Abstract/Summary
Aging is the principal risk factor for age-related macular degeneration (AMD), a neurodegenerative disease
characterized by the irreversible loss of vision. Clinical and mouse studies indicate that consumption of diets with
higher dietary glycemic indices increase AMD risk. Atrophy of the retinal pigmented epithelium (RPE) layer is an
AMD hallmark that precedes photoreceptor cell loss. However, the mechanisms underlying RPE impairment with
aging and exacerbation by poor diet are unclear. Thus, therapeutic approaches to maintain RPE function with
aging and prevent AMD are yet to be developed. Epigenetic processes (DNA modifications and chromatin
accessibility) in the RPE may play a central mechanistic role in the pathogenesis and progression of AMD. DNA
modifications, [cytosine base methylation and hydroxymethylation (mC and hmC respectively)], are fundamental
regulators of DNA accessibility and gene regulation/expression. A barrier to progress in understanding the role
of epigenetic mechanisms in RPE aging and DNA modifications in particular, has been the lack of quantitatively
accurate, genome-wide data in this specific cell type. Without the knowledge of the specific genomic locations
of altered modifications/accessibility with aging it is impossible to design mechanistic studies that unravel the
functional effects of epigenetic reconfiguration. Therefore, the critical next step for the field is to generate these
genome-wide maps of mC and hmC in CG and CH contexts and genomic accessibility in the primary cellular
site of AMD pathogenesis, the RPE, from both sexes across the lifespan. To address this critical issue, we have
developed a cell-type specific, tamoxifen-inducible Cre, transgenic NuTRAP model to allow isolation of nucleic
acids (DNA & RNA), specifically from RPE cells. In Aim 1, changes in mC/hmC and chromatin accessibility
patterns with aging will be examined by whole genome oxidative bisulfite sequencing (WGoxBS) and ATAC-seq
in RPE. In Aim 2, the RPE-specific differential changes in the translatome will be identified as a function of aging.

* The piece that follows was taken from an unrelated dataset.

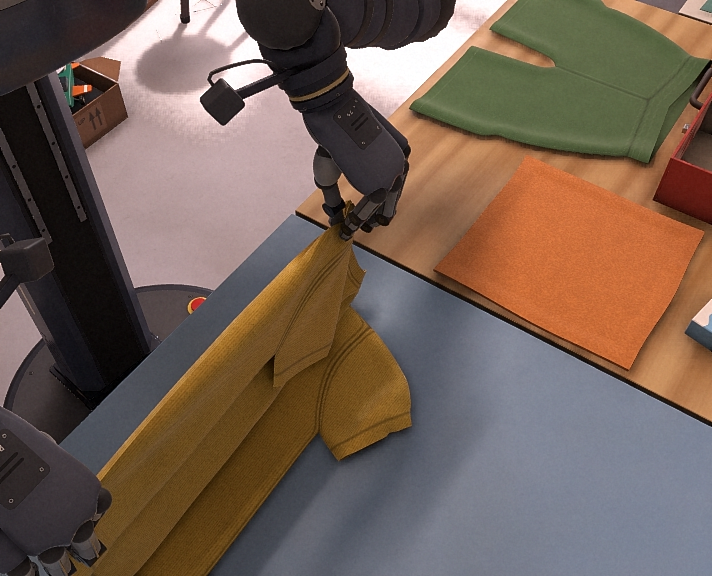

In prior studies we have determined that age-related DNA modification changes can be prevented by caloric
restriction. In aim 3, we will interrogate the potential of Western and ketogenic dietary patterns, in combination
with impaired oxidative stress resolution pathways, to exacerbate or ameliorate changes in the RPE epigenome
and gene expression profiles. Paired epigenomic and transcriptomic data from the same animals will be used
to: 1) assess aging with ‘epigenetic clocks’ in RPE, 2) determine the role of altered modification patterns in age-
and dietary/oxidative stress- related changes in gene expression, 3) determine enrichment of differential
modifications/accessibility in regulatory regions of the genome, and 4) identify and refine genomic loci for
epigenome editing. These studies will determine critical genomic regions with altered DNA modification patterns
that can be manipulated in future interventional studies. The ultimate goal of the research is to develop clinical
interventions that target the RPE epigenome to maintain visual function with aging and prevent AMD.